Entidades científicas se manifestam

As entidades científicas defendem que tanto a Lei quanto a BNCC, a ela ligada, pode limitar muito os direitos de aprendizagem dos jovens, em particular na área das ciências, e o dever do Estado de educar, aprofundando, dessa forma, ainda mais, as desigualdades sociais no País.

A Associação Nacional de História (ANPUH) também já produziu uma série de documentos criticando a BNCC do Ensino Médio e a Reforma desse ciclo, conforme ressaltou a representante da entidade na reunião, Lana Lima. Uma das críticas recai sobre o desaparecimento da disciplina de história na BNCC. “Não nos sentimos contemplados com essa versão da BNCC. Como uma disciplina fundamental para formação do cidadão fica de fora? A questão fundamental a ser debatida é quem é que queremos formar como futuro cidadão desse país? O que essa Base propõe é a formação de uma mão de obra pouco crítica e destinada a trabalhos mais simples, vinculados a interesses de empresas”, argumentou.

Conforme apontou Maria Eunice Marcondes, da Sociedade Brasileira de Química (SBQ), a ênfase dada à Língua Portuguesa e à Matemática esvazia os conteúdos das demais disciplinas nas áreas das ciências da natureza e das ciências sociais. “Isso impede o aluno de ter uma visão ampla de mundo e construir um pensamento crítico”, disse, criticando também a pouca participação da comunidade nas discussões sobre a BNCC do Ensino Médio.

Hernandes Carvalho, da Federação de Sociedades de Biologia Experimental (FeSBE), acrescentou que os dois componentes obrigatórios, sozinhos, não permitem ao indivíduo uma compreensão sobre si mesmo e sua função na sociedade. “Falar sobre evolução das espécies depende de questões de sexo, de herança, do ser humano inserido na natureza”, defendeu.

Para o representante da Sociedade Brasileira de Geologia, Umberto Cordani, ao ignorar as geociências, a educação formal deixa de fora todo sistema Terra. “Grande parte dos problemas ambientais são geológicos. Fora do Brasil, essas questões são consideradas muito importantes para a Educação”, ressaltou.
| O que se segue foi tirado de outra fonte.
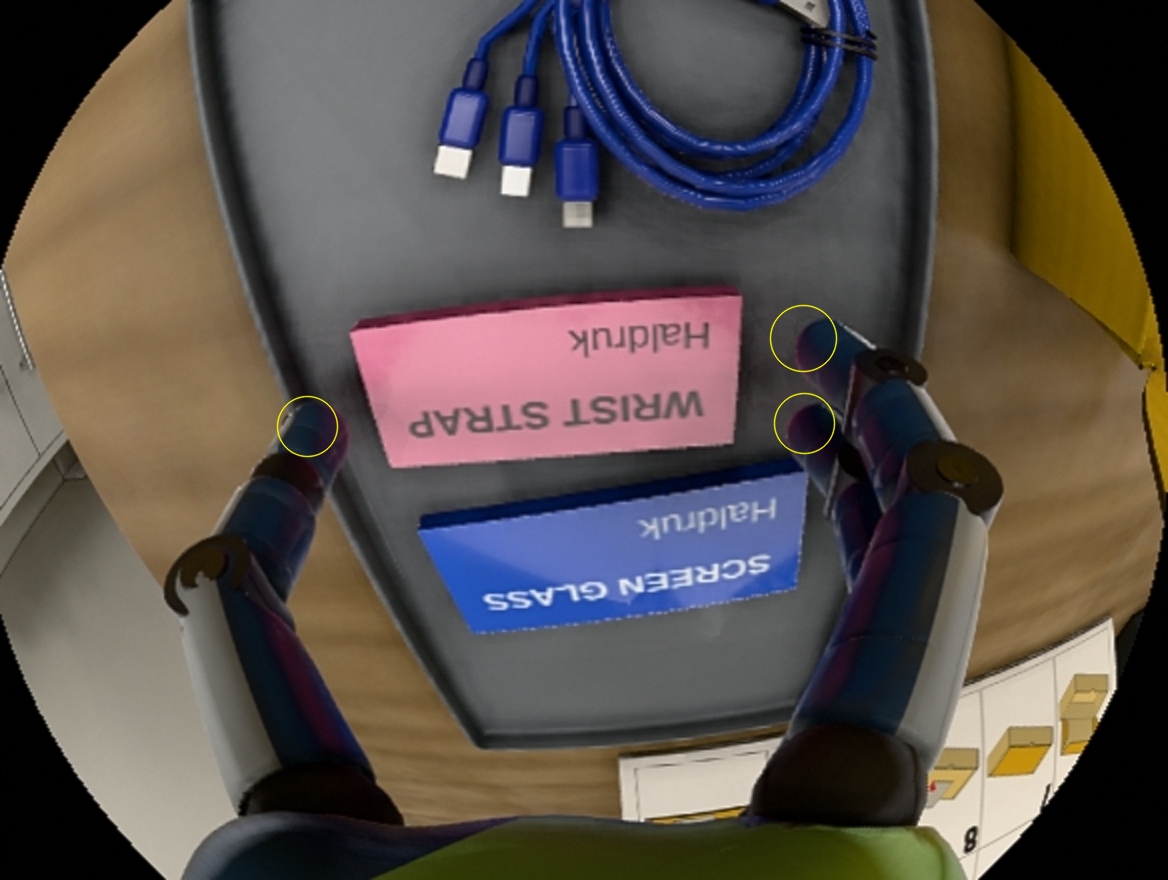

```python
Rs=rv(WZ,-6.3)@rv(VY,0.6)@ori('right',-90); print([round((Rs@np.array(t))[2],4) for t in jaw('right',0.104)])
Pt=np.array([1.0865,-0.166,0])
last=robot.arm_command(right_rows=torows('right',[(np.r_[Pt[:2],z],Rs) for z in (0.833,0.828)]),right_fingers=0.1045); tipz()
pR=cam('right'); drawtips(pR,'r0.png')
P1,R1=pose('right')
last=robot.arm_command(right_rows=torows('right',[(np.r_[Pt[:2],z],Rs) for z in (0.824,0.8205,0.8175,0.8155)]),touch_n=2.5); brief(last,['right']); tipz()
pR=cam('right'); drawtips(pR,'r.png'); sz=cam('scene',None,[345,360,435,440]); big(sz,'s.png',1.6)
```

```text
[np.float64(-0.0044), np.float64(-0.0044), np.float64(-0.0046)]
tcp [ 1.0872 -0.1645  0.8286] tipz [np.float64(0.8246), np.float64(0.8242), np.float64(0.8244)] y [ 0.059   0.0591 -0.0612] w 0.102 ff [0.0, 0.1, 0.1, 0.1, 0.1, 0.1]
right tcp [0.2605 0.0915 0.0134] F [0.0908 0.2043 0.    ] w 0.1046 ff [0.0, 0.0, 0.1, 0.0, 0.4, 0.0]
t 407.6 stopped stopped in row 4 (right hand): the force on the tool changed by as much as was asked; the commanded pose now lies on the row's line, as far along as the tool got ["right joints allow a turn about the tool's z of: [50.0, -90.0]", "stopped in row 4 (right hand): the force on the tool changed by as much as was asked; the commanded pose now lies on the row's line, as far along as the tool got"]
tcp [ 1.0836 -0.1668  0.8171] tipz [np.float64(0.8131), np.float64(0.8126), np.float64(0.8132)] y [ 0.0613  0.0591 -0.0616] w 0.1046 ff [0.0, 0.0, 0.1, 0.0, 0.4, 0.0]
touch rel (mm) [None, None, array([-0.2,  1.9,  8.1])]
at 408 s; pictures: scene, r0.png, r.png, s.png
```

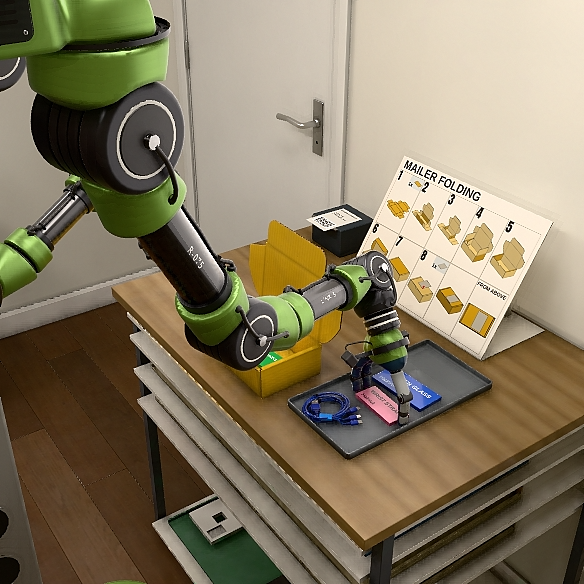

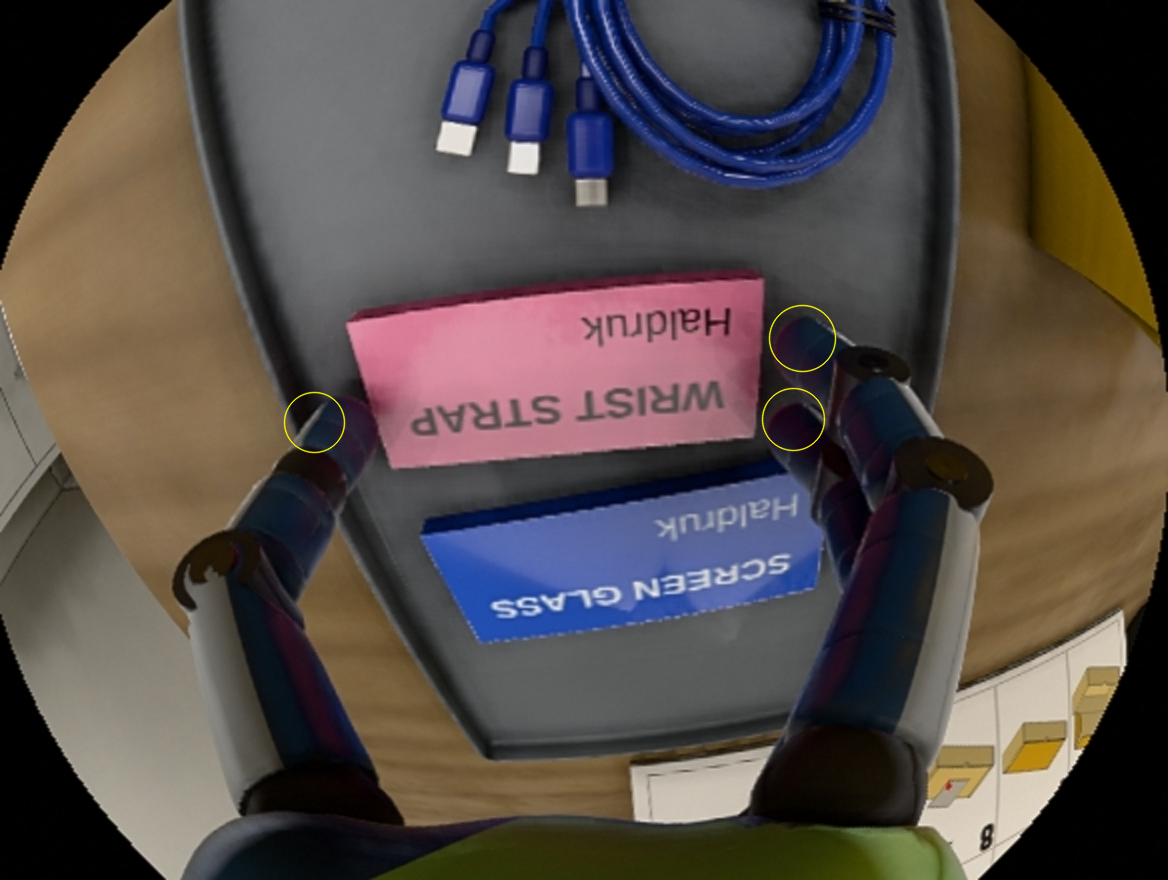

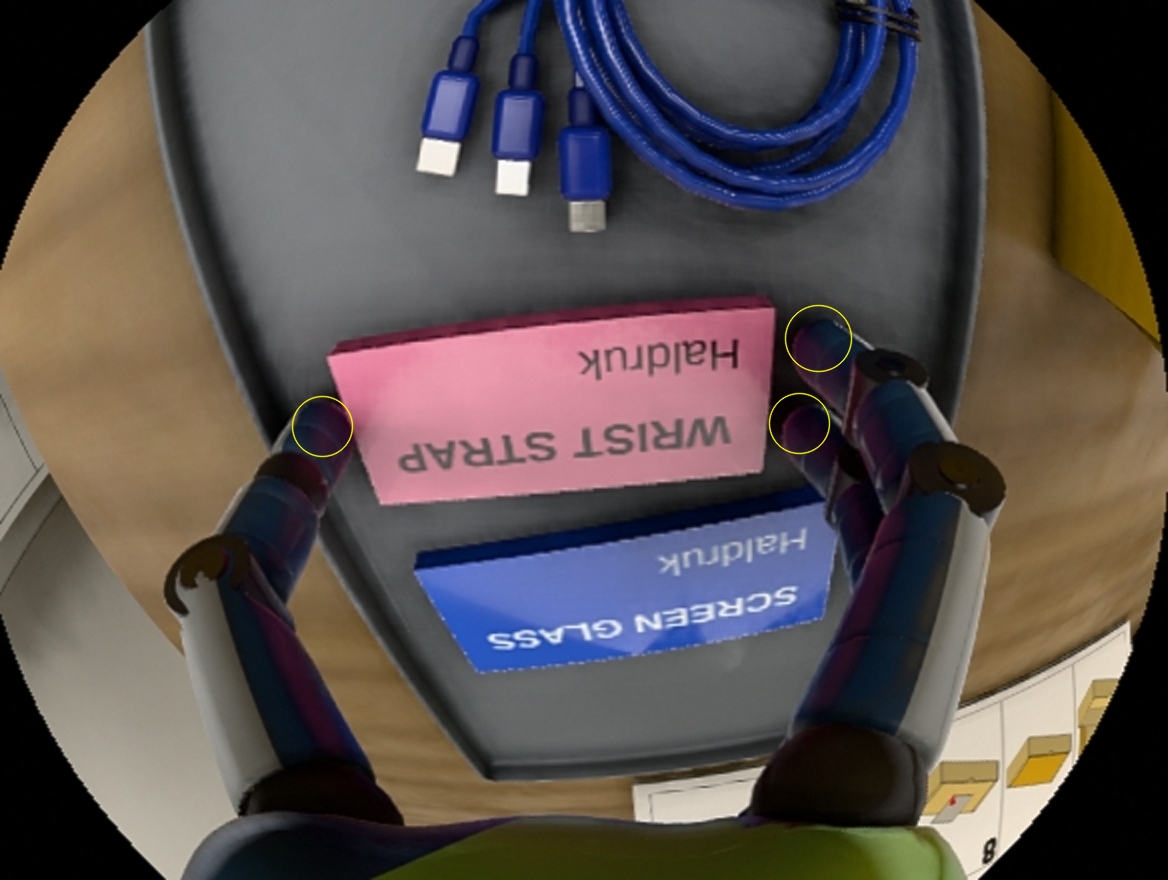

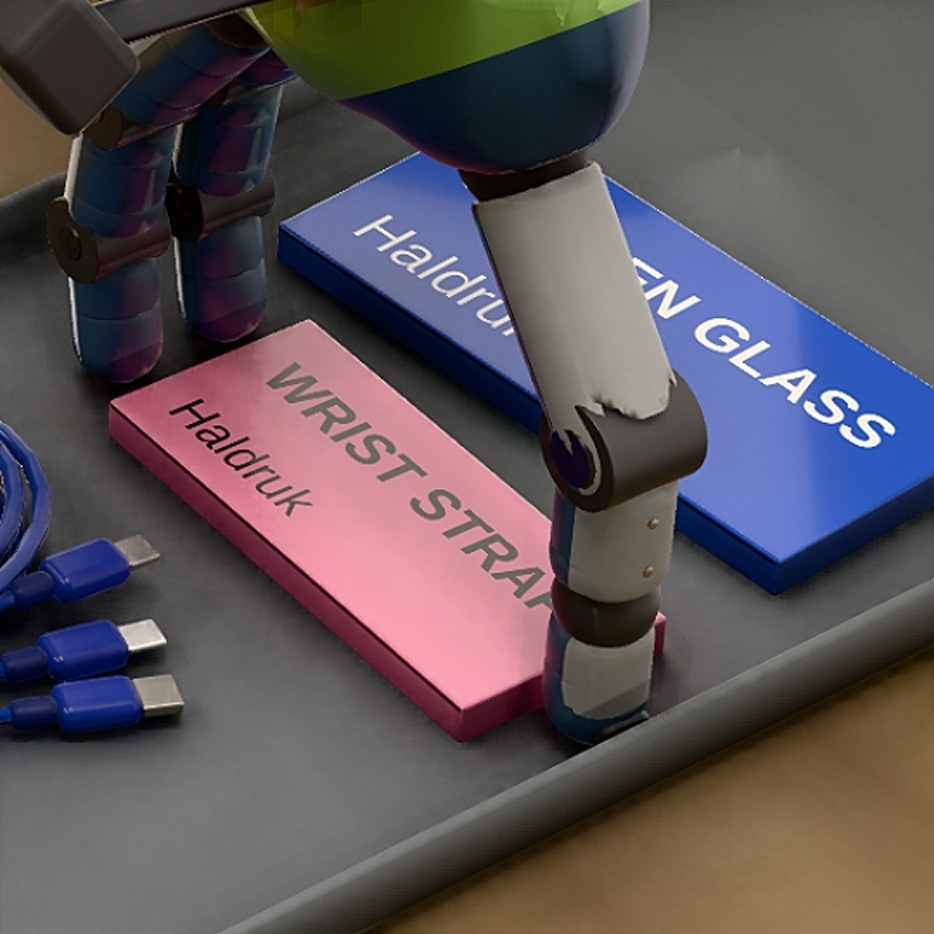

A Sociedade Brasileira de Astronomia (SAB), cujo presidente Reinaldo de Carvalho, não pode estar presente, encaminhou, por intermédio da SBPC, um documento com comentários críticos sobre a BNCC e a Reforma do Ensino Médio ao presidente do CNE.

Apesar de figurar como obrigatória, a visão da matemática nessa versão da BNCC é um problema grave, segundo o representante da Sociedade Brasileira de Educação Matemática (SBEM), Vinícius de Macedo Santos. “Não nos conforta que a matemática seja parte do percurso obrigatório. Queremos uma Base que pense na formação de jovens. Isso faz parte da construção de um País. É pífia e medíocre a posição da BNCC sobre a área de matemática. Essa visão aplicacionista é um problema sério e danoso. Temos que nos perguntar a que serve tudo isso”.

Claudia Galian, representando a Associação Nacional de Pós-Graduação e Pesquisa em Educação (ANPEd), disse que para a entidade a BNCC atenta contra direitos constitucionais, pois fragiliza o ensino de várias disciplinas e empobrece o currículo com relação ao aprendizado escolar e ressaltou que o processo que levou à elaboração da Base foi nebuloso e pouco participativo, ignorou saberes da escola, dos professores e tomou o desempenho dos alunos nas grandes avaliações com única premissa. “A escolha de itinerários formativos ser dependente da oferta nas escolas é quase um deboche”, criticou.

 

Fonte: Brasil de Fato e Jornal da Ciência.